Publisher: Tri Synergy
Release Date: September 13, 2004
Pre-order 'PORT ROYALE 2': PC
The original Port Royale is barely a year old, but that’s not stopping Ascaron from coming out with a sequel, thus leading to this Port Royale 2 preview. Fans looking for a major upgrade may be disappointed as PR2 looks like it’s building on the successes of the original, rather than making radical changes to the core gameplay.
As in the original, Port Royale 2 is set in the Caribbean during the 17th century. It’s still an economic simulation, where the goal is to buy goods low and sell them high. While they’ve made changes to the combat models, don’t think you are getting a real-time ship combat game; the combat is still supporting the vast economic model. In the original version the pirates there more for window dressing, but now they are a 5th faction in addition to the English, French, German and Spaniards. The biggest change you’ll notice though the improved 3d engine. The ships and water are now rendered in 3d, but the towns and most of the landmasses are still rendered in 2d.
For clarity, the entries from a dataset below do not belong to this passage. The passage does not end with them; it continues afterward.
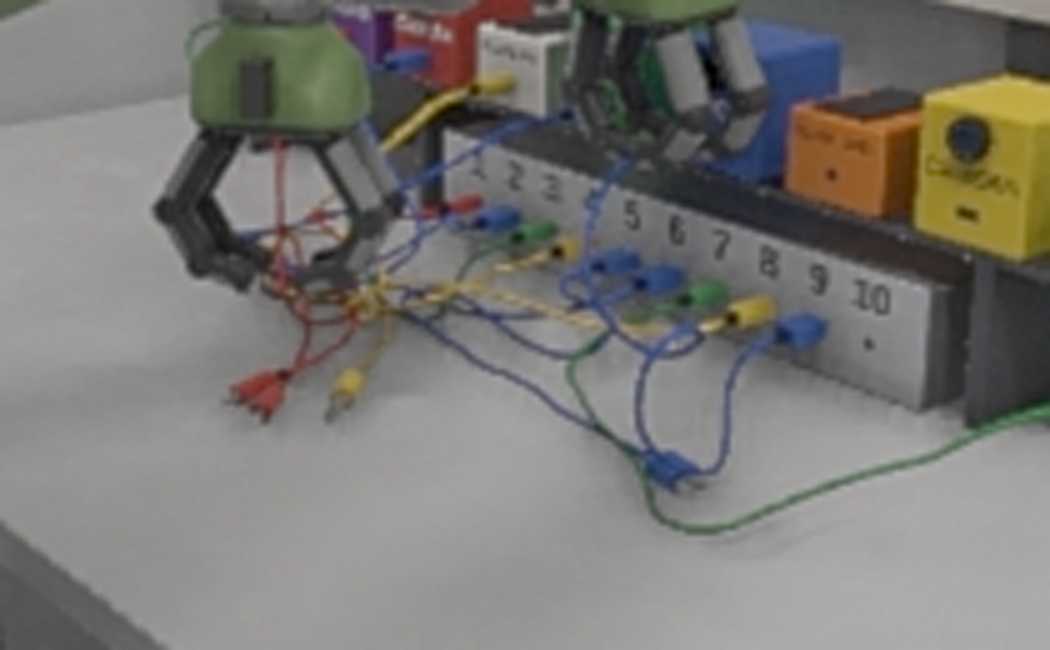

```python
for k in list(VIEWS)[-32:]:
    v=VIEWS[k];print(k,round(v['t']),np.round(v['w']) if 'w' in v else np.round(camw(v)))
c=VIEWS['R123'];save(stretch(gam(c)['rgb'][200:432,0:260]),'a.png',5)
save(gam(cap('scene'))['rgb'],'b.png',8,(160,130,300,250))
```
Even with that, it’s still a beautiful game.
The preview build we got had about 5-6 different scenarios on it, most of them being tutorials on how to play the game; half the scenario is spent with the game teaching you a concept, and then setting you off on your own to accomplish a series of goals. The tutorials did a decent job at explaining at the concept, but sometimes I found it hard to put the lessons in practice. For instance, the tutorial told me that buying special goods, like rum, from towns that import it from Europe and sell it on other markets is a good way to make some decent coin. Once the computer set me off on my own, buying those types of goods would result in me taking a bath. That may not be the game’s fault either, as I might just be missing some subtle economic condition.
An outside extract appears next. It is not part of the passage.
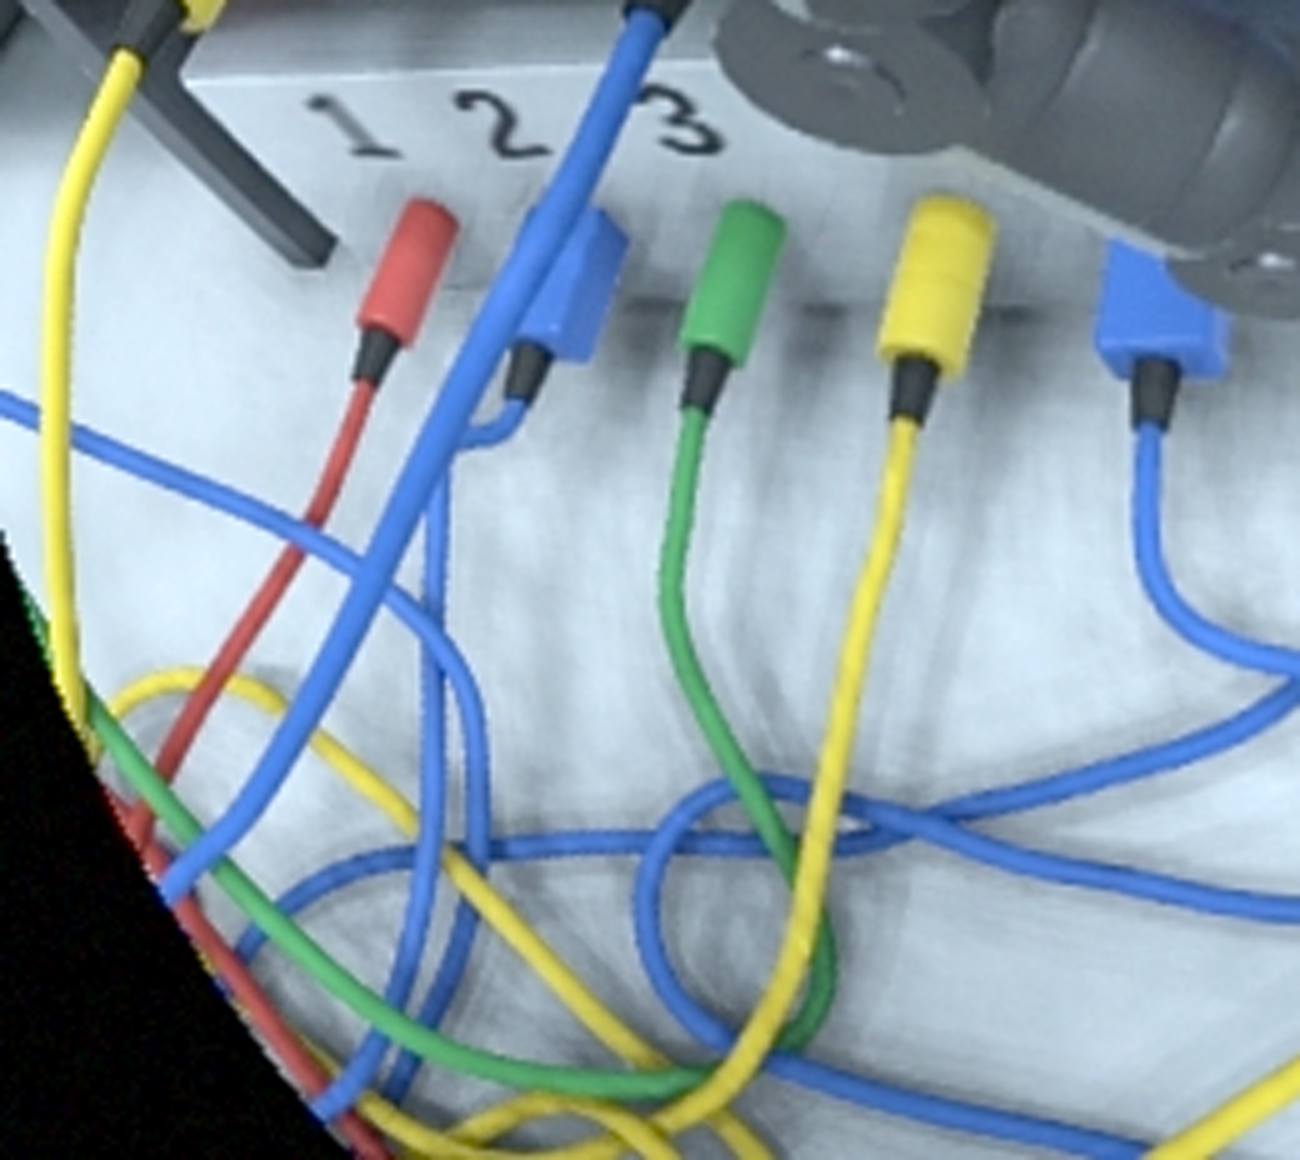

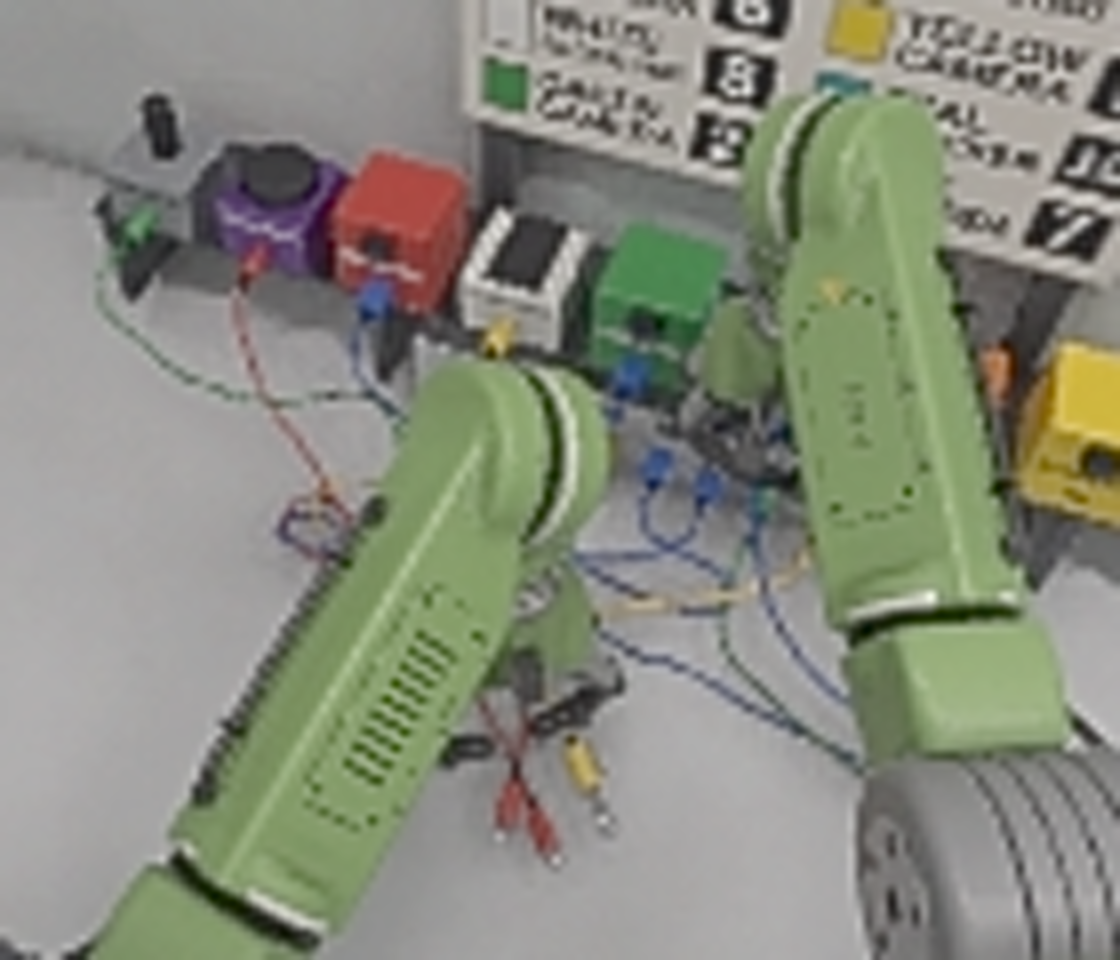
There are 60 towns in the game, and if you are successful enough you can own all of them, including the 4 starting towns. Each starting town also has a ladder of missions that can you work through, starting with the governors and eventually working your way up to the viceroy’s – the main leaders of that faction – themselves. These missions are the most lucrative as well. Each faction has their own slate of missions, and rumor has it each faction’s missions will take about 8 hours to play. There’s no multiplayer, either, and I can’t say the game really needs it; games where the goal is to make the most money quickly usually don’t translate well to multiplayer anyway.
The enemy factions will go out of their way to get in your face and impede your progress. It will attack your towns if you don’t defend them well enough. Attacks on towns are handled in a manner that was reminiscent of the Civilization series, where each attack is handled on a single-unit basis. While it’s unrealistic, controlling multiple ships in the real-time attacks would be unwieldy.
Ship-to-ship combat will require careful strategy and isn’t just "fire and forget." You’ll need to get into ideal firing position – usually a broadside – and that’s not an easy task when the enemy is trying to dissuade you from doing that. If you attack the fleet leader’s ship or a pirate town, you enter a duel mode, where you where you get to practice your Errol Flynn swashbuckling skills by having a sword fight with the leader. It is also possible to board an enemy ship and take it as a prize.
Port Royale 2 looks like it will do a decent job at continuing on with the successes of the first series, as well as introducing enough new features to keep fans hooked. It is on track for a mid-September release, so if you liked the original you might want to pick it up.